Marv McFadden

No. 64, 61
- Position: Guard

Personal information
- Born: January 18, 1930 Columbus City, Iowa, U.S.
- Died: December 22, 2007 (aged 77) Venice, Florida, U.S.
- Listed height: 6 ft 0 in (1.83 m)
- Listed weight: 223 lb (101 kg)

Career information
- High school: Eastern (Lansing, Michigan)
- College: Michigan State
- NFL draft: 1952: 12th round, 138th overall pick

Career history
- Pittsburgh Steelers (1953, 1956);

Career NFL statistics
- Games played: 24
- Games started: 22
- Fumble recoveries: 1
- Stats at Pro Football Reference

= Marv McFadden =

American football player (1930–2007)

Marvin Gene McFadden (January 18, 1930 – December 22, 2007) was an American professional football player. He played college football as a tackle for the Michigan State Spartans (1950–1951) and professional football as a guard for the Pittsburgh Steelers (1953, 1956).

==Early life==
McFadden was born in Columbus City, Iowa, in 1930. He attended Eastern High School in Lansing, Michigan.

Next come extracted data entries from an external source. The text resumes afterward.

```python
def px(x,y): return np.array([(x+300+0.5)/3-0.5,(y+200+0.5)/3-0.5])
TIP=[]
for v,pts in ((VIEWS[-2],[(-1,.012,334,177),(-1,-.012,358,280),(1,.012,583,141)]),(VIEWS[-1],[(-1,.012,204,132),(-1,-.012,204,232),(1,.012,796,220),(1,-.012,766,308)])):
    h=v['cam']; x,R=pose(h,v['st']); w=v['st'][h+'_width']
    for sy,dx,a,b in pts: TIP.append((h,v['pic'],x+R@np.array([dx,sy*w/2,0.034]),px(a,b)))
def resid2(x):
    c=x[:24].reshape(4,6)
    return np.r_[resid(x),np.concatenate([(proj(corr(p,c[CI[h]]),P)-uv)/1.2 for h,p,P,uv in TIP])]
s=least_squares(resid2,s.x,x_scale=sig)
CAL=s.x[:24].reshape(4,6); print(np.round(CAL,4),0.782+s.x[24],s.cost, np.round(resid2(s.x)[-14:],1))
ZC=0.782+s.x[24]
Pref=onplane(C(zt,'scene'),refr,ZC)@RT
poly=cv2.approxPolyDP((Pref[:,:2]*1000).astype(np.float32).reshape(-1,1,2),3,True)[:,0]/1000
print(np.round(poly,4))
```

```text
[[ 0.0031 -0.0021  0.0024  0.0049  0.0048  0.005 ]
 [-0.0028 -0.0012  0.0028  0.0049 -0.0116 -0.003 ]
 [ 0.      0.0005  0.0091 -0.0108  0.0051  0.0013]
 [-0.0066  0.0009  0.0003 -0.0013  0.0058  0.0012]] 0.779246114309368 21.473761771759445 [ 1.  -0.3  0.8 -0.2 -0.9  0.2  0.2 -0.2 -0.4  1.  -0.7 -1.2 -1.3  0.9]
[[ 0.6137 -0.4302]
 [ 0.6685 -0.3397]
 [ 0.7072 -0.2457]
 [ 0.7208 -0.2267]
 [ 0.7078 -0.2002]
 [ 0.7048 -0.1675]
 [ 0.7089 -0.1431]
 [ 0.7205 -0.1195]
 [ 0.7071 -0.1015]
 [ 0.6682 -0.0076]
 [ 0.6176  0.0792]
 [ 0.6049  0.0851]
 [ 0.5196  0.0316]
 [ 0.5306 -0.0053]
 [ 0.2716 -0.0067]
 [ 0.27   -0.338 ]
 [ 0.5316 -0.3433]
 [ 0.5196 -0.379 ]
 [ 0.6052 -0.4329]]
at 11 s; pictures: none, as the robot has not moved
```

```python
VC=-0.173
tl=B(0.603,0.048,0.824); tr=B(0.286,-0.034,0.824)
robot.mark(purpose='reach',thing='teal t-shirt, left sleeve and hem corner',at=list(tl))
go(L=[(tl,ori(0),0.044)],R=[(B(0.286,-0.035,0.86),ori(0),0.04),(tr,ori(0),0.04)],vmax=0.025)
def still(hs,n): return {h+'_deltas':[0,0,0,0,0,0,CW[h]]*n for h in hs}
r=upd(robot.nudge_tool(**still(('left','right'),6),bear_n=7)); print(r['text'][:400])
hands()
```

He played guard for the football team in high school and won all-conference honors.

==Michigan State==

He played college football at the tackle position for the Michigan State Spartans in 1950 and 1951. His blocking was a key to the rush offense of the undefeated 1951 Michigan State team that was recognized as national champion. He majored in physical education and was a member of the ROTC program at Michigan State.

==Pittsburgh Steelers==
He also played professional football in the National Football League for the Pittsburgh Steelers in 1953 and 1956. His professional football career was interrupted by two years of military service as a lieutenant with the U.S. Army in Germany. He was a player-coach for the 36th Field Artillery football team while in Germany. After completing his military service, McFadden won a spot as a starter at guard with the Steelers. He appeared in a total of 24 NFL games, 22 of them as a starter.

==Later life==
McFadden was hired in January 1957 to work in the Michigan State Spartans business office. He was initially assigned as assistant to the ticket sales manager. He died in 2007 at Venice, Florida.